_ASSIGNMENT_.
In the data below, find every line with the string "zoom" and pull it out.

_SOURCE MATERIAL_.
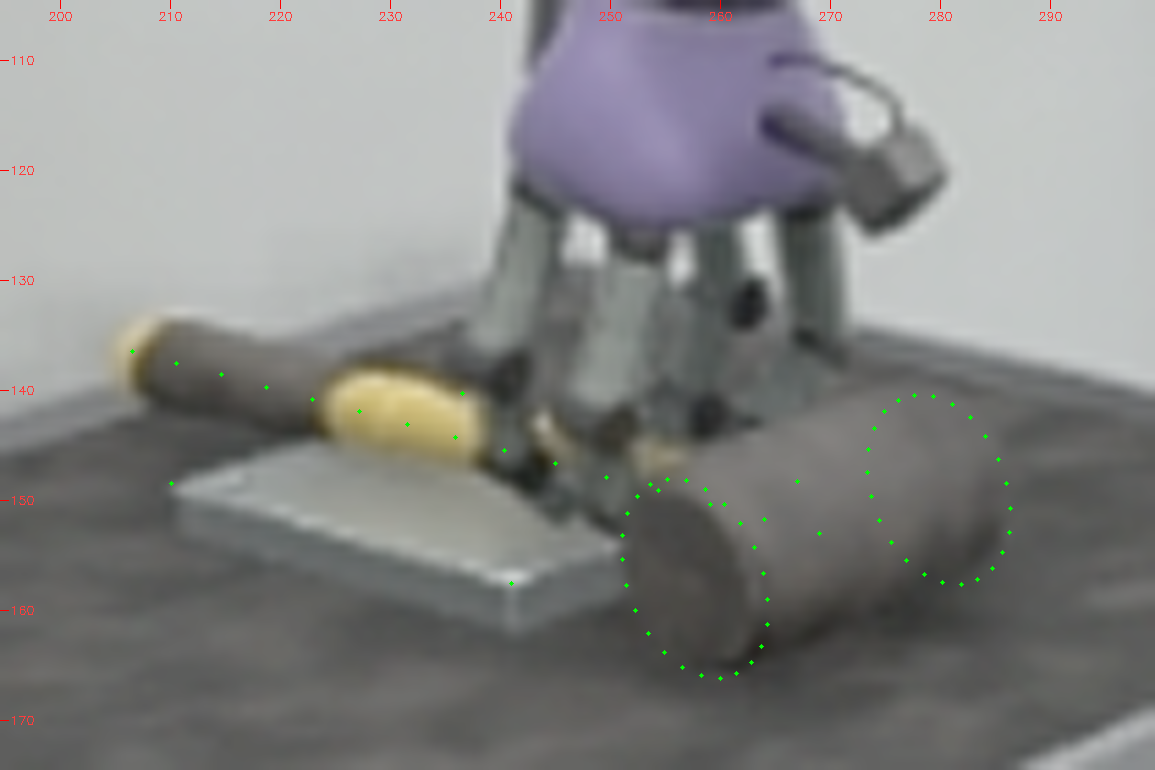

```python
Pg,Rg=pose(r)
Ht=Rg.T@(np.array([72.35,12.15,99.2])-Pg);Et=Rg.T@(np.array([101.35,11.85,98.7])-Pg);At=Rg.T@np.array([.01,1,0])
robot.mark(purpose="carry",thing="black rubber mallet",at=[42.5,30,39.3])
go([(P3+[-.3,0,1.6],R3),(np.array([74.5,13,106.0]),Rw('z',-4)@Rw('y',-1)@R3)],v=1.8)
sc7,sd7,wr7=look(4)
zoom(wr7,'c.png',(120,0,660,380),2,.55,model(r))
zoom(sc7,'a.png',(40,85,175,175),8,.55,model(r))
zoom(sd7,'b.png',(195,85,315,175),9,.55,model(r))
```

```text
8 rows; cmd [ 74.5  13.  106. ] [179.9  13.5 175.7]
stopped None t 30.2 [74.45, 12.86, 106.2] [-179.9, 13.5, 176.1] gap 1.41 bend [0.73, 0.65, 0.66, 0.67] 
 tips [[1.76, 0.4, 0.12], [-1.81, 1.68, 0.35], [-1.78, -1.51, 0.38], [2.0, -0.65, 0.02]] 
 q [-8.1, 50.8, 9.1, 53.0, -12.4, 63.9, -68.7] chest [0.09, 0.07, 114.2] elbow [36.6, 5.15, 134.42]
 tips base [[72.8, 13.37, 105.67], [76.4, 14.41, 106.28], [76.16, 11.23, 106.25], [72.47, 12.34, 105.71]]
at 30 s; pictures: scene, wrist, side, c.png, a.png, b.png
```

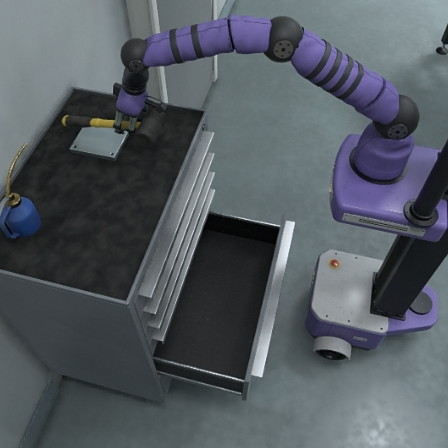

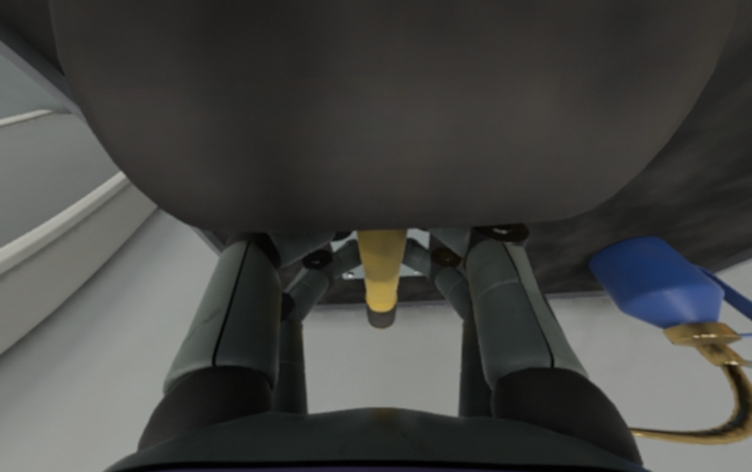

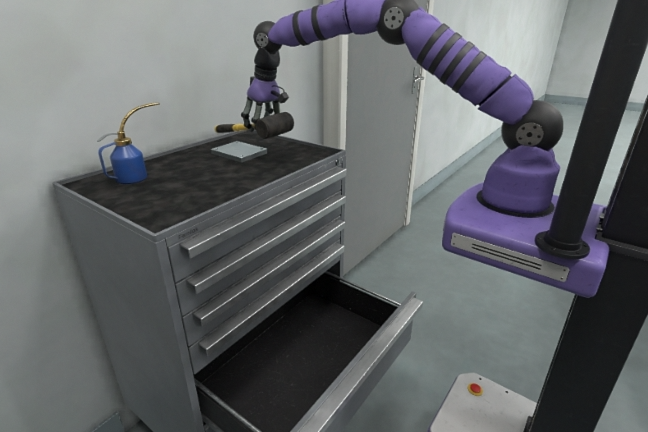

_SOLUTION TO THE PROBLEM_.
zoom(wr7,'c.png',(120,0,660,380),2,.55,model(r))
zoom(sc7,'a.png',(40,85,175,175),8,.55,model(r))
zoom(sd7,'b.png',(195,85,315,175),9,.55,model(r))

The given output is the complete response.